Date: Fri, 28 Aug 2020 10:18:22 +0200
User-agent: Mozilla/5.0 (X11; Linux x86_64; rv:68.0) Gecko/20100101 Thunderbird/68.11.0


Gnunet is flooding my disk with a huge log file in ~/.cache/gnunet/gnunet-2020-080-26.log, this file contains lots of such entries:

Aug 28 10:01:06-523074 util-service-967 WARNING Processing code for message of type 367 did not call `GNUNET_SERVICE_client_continue' after 39 h

Before looking at the root cause of these logs, I'd like gnunet NOT to log things on-disk, but to send its logs to syslog() instead so I could review them with systemd's journalctl. Question is - how should I proceed?
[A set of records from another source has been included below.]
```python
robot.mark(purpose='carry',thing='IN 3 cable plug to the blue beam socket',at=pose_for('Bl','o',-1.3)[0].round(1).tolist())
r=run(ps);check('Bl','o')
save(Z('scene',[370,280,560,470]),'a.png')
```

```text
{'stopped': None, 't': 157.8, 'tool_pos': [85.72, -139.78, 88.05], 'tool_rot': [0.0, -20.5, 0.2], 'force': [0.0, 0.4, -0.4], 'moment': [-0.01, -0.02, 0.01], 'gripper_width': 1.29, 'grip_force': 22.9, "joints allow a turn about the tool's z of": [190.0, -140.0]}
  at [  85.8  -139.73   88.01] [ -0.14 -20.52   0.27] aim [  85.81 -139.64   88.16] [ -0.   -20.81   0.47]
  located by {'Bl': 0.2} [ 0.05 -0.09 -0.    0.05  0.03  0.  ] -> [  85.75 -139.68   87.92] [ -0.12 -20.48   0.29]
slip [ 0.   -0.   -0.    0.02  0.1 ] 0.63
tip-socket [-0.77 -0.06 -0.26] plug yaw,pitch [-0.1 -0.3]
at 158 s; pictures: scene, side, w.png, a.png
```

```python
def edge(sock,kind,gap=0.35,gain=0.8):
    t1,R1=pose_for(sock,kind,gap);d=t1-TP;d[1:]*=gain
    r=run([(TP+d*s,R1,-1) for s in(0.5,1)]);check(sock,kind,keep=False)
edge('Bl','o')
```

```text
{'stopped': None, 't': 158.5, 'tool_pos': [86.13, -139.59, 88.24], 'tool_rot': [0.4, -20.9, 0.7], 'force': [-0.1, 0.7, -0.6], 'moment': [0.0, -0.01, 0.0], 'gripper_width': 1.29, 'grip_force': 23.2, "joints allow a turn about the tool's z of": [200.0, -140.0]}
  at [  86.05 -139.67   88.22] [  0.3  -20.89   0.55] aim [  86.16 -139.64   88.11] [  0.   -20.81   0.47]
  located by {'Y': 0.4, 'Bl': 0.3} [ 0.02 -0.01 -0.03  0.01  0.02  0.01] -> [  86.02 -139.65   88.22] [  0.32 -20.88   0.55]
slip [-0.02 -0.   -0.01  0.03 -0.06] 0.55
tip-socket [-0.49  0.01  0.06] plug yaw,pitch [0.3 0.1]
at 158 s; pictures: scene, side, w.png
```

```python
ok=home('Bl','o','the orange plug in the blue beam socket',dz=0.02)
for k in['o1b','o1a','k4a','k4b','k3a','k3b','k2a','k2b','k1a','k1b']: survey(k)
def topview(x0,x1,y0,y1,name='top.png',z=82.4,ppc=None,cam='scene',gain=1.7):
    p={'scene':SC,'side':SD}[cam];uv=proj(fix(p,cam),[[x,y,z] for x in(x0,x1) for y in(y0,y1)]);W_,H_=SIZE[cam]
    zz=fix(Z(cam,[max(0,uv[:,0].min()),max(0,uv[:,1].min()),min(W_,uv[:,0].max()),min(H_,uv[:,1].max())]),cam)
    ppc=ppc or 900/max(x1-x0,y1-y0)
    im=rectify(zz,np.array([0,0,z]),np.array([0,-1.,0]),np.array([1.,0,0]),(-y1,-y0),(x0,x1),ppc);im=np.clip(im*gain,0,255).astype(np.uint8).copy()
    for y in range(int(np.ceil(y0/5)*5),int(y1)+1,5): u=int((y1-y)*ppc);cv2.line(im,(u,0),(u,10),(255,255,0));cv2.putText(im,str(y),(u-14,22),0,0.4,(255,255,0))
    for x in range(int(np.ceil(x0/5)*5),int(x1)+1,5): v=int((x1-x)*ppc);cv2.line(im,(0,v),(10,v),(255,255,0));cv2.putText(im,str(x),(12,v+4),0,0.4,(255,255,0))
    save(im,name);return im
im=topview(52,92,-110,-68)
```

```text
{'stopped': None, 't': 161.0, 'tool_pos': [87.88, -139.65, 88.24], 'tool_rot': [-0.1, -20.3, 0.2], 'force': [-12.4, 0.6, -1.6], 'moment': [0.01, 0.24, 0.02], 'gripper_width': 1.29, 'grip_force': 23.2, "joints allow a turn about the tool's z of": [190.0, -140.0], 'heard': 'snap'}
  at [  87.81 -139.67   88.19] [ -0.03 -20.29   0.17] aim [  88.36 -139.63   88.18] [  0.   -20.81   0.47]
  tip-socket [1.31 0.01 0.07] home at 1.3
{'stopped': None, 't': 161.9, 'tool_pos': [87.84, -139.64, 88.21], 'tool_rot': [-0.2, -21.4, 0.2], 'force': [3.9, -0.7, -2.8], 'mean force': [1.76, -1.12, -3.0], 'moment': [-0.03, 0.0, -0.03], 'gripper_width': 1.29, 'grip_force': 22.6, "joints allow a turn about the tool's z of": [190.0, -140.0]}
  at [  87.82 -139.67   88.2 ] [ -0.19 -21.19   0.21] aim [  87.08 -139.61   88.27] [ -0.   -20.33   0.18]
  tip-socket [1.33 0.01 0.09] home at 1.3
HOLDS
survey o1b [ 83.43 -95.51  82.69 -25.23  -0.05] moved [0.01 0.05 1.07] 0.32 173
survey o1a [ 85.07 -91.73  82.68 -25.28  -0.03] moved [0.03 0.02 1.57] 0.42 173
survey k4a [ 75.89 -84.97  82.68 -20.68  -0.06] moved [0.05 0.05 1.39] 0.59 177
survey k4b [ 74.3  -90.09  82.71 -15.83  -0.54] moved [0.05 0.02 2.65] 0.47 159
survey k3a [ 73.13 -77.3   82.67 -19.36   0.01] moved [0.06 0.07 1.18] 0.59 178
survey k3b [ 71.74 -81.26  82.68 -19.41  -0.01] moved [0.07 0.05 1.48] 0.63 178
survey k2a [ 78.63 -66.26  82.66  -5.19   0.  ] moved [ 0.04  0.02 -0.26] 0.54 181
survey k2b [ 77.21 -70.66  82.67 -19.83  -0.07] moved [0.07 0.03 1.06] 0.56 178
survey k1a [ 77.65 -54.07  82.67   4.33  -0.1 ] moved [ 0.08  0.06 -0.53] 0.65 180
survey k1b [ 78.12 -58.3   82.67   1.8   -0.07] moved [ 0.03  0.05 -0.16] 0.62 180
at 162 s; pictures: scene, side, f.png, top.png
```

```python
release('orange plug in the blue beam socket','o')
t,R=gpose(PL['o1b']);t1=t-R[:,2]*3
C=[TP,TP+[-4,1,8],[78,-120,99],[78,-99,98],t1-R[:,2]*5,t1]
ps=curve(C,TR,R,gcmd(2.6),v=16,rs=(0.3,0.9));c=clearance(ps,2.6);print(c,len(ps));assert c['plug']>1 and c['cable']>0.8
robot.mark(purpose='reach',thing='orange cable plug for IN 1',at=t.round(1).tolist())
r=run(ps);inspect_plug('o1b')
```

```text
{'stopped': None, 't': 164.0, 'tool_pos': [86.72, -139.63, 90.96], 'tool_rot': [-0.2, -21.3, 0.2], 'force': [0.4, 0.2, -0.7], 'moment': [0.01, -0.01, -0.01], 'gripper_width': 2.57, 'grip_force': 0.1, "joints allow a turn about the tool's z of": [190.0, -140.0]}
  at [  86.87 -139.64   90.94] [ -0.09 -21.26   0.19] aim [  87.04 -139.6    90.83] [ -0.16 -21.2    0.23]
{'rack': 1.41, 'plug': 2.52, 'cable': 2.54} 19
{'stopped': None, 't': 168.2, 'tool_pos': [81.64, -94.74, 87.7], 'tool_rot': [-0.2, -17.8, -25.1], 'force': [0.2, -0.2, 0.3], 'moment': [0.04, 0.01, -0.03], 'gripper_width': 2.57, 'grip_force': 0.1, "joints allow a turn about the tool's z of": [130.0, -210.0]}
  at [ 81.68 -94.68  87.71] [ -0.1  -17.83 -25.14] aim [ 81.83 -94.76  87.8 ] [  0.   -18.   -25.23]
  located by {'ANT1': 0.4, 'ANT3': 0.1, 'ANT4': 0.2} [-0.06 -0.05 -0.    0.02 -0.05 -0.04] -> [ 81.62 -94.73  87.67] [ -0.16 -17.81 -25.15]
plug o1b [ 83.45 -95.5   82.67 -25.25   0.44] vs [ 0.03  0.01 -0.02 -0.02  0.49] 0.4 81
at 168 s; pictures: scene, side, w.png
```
I noticed that gnunet mostly logs things by calling a LOG() function that is redefined on a per-module basis and usually points to GNUNET_log_from(), the latter being a short #define snippet in include/gnunet_common.h that may call GNUNET_log_from_nocheck() from util/common_logging.c, which itself calls a static mylog() function from the same module.

The amount of chained functions and definitions is slightly confusing me, so before blindly hacking the code, I'm asking here: what would be the "proper" way I should follow to make gnunet output logs through syslog? In common_logging.c there are some convenience functions like GNUNET_logger_add() and GNUNET_logger_remove() - but I have no clue how one is supposed to interact with them. Any hints please?

On a side note - is there some kind of documentation about the code architecture? I mean typically - "what does module x is supposed to do, in what context it is called and by who".